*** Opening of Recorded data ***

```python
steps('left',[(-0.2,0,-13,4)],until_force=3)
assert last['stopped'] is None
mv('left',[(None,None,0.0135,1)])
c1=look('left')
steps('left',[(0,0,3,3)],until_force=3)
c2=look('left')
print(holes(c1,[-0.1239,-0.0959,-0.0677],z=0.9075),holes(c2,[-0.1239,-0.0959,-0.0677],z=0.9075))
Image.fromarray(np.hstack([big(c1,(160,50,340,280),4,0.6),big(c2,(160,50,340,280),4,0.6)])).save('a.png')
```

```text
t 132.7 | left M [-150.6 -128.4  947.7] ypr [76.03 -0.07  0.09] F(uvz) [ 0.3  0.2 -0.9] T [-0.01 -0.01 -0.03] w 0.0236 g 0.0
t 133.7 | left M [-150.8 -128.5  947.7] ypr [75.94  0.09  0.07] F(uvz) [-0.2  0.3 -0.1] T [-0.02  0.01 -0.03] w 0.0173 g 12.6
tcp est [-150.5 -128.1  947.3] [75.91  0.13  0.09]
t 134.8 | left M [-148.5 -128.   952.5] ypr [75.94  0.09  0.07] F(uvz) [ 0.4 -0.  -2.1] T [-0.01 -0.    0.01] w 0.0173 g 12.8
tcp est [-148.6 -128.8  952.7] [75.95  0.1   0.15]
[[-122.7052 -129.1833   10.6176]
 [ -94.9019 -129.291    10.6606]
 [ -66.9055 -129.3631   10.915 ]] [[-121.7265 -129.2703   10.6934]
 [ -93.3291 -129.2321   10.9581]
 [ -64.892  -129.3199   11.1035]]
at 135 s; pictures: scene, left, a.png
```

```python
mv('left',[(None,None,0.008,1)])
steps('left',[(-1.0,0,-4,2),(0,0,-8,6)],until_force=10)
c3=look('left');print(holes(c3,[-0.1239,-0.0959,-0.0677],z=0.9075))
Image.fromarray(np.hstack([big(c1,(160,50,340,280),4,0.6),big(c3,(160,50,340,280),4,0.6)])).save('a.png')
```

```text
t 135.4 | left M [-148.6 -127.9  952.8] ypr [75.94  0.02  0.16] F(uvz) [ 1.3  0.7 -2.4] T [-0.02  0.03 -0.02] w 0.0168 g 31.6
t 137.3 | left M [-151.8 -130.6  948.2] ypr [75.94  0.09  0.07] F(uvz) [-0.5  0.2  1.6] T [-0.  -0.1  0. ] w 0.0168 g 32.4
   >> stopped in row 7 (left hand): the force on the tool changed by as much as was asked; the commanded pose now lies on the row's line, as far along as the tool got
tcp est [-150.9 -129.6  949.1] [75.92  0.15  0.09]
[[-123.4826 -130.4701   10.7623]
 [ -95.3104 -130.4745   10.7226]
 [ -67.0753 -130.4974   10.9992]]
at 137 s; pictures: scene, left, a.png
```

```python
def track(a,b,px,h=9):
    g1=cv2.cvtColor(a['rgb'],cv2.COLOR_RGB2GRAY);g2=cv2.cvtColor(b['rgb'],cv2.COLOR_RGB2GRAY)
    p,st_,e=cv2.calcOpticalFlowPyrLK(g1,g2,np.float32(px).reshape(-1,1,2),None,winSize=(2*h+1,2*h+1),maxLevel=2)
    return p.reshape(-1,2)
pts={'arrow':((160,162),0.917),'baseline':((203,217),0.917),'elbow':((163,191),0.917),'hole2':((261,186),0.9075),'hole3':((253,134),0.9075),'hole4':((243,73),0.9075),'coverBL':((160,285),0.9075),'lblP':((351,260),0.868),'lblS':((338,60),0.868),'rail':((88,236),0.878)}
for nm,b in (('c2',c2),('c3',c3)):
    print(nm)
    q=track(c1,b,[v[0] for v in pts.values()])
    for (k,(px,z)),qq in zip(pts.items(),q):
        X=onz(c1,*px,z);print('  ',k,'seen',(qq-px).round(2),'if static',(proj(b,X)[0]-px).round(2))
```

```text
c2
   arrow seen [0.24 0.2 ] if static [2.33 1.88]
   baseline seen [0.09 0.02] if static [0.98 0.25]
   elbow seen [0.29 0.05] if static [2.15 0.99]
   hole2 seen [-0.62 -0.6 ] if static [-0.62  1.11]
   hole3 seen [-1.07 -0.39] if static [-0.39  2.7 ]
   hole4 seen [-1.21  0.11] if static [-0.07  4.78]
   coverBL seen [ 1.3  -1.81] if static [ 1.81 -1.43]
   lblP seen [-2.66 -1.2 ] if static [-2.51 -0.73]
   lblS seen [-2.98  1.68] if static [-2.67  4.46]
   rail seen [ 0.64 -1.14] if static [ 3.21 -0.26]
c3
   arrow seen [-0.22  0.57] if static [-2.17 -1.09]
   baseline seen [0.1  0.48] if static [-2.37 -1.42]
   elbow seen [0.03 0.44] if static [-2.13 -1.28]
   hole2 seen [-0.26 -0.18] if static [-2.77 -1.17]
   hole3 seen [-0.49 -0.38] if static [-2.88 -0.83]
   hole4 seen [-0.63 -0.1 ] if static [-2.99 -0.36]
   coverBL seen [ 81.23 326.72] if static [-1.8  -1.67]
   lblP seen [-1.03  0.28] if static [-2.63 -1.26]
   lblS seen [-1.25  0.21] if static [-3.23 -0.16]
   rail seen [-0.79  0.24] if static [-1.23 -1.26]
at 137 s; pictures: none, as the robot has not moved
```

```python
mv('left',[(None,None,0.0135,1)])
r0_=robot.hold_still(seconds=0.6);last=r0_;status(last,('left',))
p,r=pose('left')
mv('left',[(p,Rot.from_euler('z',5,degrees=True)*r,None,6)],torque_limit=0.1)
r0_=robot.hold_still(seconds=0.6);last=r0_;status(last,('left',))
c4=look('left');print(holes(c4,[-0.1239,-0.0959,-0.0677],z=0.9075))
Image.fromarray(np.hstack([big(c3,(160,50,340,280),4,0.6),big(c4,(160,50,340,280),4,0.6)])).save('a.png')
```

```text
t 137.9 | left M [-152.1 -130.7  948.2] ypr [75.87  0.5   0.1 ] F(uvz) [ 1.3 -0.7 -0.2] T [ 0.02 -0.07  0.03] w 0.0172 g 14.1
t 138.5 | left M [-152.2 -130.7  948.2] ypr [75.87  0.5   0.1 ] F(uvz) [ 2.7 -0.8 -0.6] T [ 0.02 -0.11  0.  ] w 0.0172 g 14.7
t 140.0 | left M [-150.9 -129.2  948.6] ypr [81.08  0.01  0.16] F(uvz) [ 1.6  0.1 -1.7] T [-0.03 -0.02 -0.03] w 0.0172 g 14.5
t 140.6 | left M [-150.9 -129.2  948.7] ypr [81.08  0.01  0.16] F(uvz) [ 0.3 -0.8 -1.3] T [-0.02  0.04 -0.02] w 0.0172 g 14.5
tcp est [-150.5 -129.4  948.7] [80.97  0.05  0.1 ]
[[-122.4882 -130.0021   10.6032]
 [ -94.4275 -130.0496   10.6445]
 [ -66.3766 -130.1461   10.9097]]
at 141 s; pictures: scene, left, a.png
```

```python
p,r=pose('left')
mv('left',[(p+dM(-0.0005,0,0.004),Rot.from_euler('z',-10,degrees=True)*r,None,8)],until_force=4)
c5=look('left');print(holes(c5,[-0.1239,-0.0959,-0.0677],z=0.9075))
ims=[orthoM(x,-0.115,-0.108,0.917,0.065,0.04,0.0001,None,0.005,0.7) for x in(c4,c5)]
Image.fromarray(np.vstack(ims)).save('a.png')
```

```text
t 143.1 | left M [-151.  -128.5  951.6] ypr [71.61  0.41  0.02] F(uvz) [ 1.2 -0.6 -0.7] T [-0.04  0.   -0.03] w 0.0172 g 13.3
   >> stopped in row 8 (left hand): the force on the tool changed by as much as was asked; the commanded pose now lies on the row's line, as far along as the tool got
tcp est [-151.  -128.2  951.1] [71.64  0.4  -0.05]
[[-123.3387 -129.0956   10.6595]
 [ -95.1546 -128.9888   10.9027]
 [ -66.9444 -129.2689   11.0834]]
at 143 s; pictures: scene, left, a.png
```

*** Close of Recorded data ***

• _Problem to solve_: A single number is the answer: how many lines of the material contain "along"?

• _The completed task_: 2